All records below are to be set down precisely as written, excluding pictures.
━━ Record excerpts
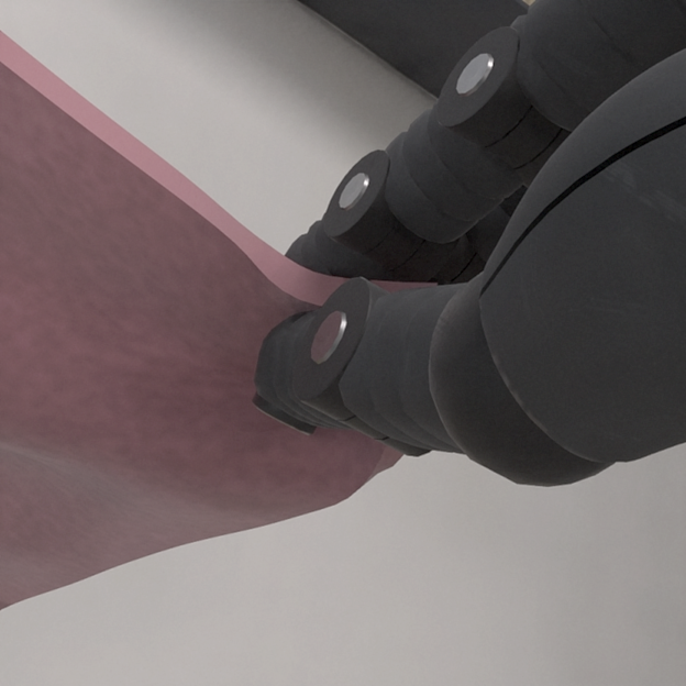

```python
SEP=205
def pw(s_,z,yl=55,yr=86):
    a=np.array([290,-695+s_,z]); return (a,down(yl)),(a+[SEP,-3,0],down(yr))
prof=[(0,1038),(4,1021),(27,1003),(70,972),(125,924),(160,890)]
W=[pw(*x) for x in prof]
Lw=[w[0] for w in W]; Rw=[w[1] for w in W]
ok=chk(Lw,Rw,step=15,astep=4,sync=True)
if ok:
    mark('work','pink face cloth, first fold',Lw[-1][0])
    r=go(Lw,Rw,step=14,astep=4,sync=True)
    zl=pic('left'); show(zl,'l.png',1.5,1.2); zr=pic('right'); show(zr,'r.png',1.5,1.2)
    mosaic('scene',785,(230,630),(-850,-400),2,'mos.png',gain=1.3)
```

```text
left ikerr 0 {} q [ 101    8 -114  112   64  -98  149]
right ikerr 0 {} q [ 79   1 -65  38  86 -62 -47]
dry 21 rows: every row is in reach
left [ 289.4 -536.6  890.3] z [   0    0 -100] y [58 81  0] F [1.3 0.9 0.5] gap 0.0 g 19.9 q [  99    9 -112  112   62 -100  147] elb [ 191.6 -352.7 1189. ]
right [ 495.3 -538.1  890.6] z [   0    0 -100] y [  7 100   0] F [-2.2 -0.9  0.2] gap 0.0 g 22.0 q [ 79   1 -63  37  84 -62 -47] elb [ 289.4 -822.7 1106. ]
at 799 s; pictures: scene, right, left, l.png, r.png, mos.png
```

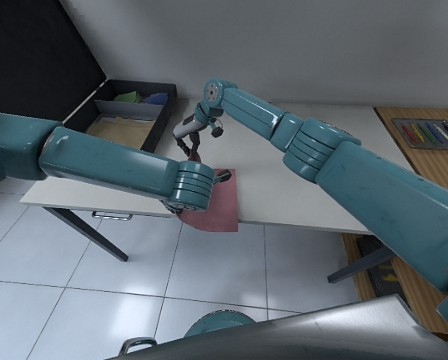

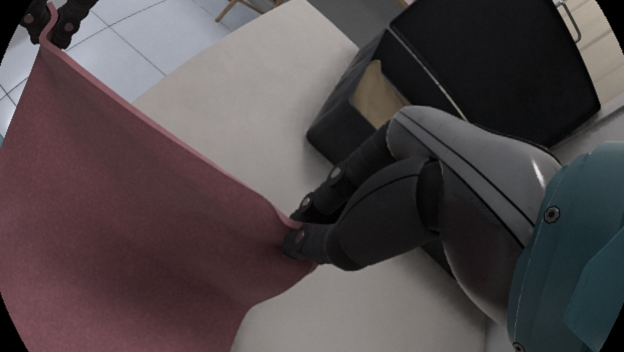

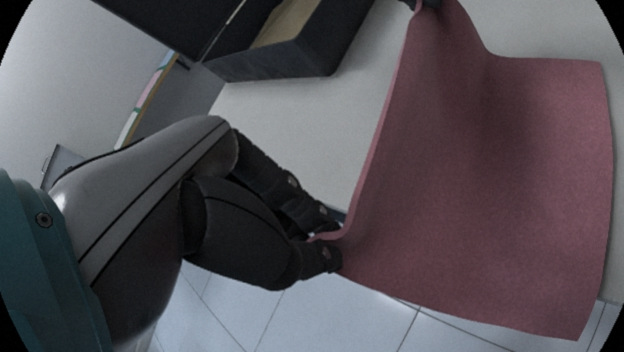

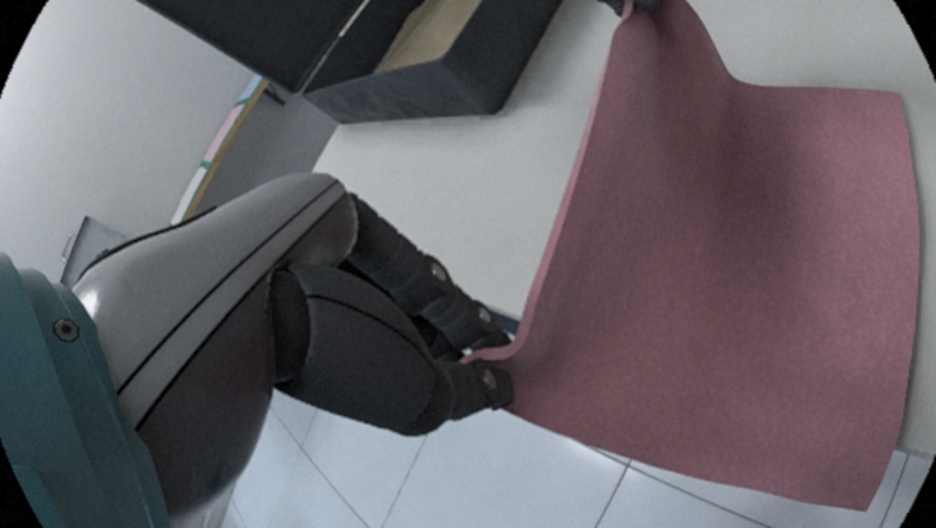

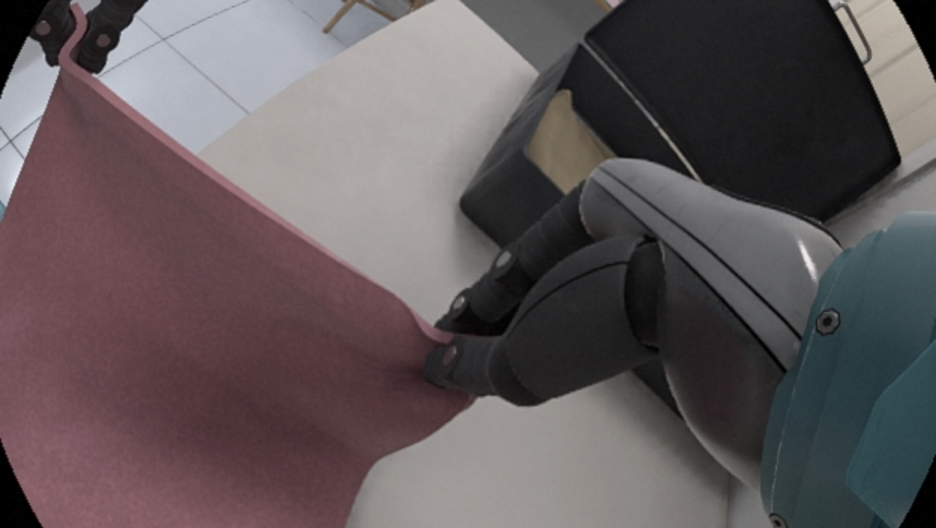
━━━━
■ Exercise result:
```python
SEP=205
def pw(s_,z,yl=55,yr=86):
    a=np.array([290,-695+s_,z]); return (a,down(yl)),(a+[SEP,-3,0],down(yr))
prof=[(0,1038),(4,1021),(27,1003),(70,972),(125,924),(160,890)]
W=[pw(*x) for x in prof]
Lw=[w[0] for w in W]; Rw=[w[1] for w in W]
ok=chk(Lw,Rw,step=15,astep=4,sync=True)
if ok:
    mark('work','pink face cloth, first fold',Lw[-1][0])
    r=go(Lw,Rw,step=14,astep=4,sync=True)
    zl=pic('left'); show(zl,'l.png',1.5,1.2); zr=pic('right'); show(zr,'r.png',1.5,1.2)
    mosaic('scene',785,(230,630),(-850,-400),2,'mos.png',gain=1.3)
```

```text
left ikerr 0 {} q [ 101    8 -114  112   64  -98  149]
right ikerr 0 {} q [ 79   1 -65  38  86 -62 -47]
dry 21 rows: every row is in reach
left [ 289.4 -536.6  890.3] z [   0    0 -100] y [58 81  0] F [1.3 0.9 0.5] gap 0.0 g 19.9 q [  99    9 -112  112   62 -100  147] elb [ 191.6 -352.7 1189. ]
right [ 495.3 -538.1  890.6] z [   0    0 -100] y [  7 100   0] F [-2.2 -0.9  0.2] gap 0.0 g 22.0 q [ 79   1 -63  37  84 -62 -47] elb [ 289.4 -822.7 1106. ]
at 799 s; pictures: scene, right, left, l.png, r.png, mos.png
```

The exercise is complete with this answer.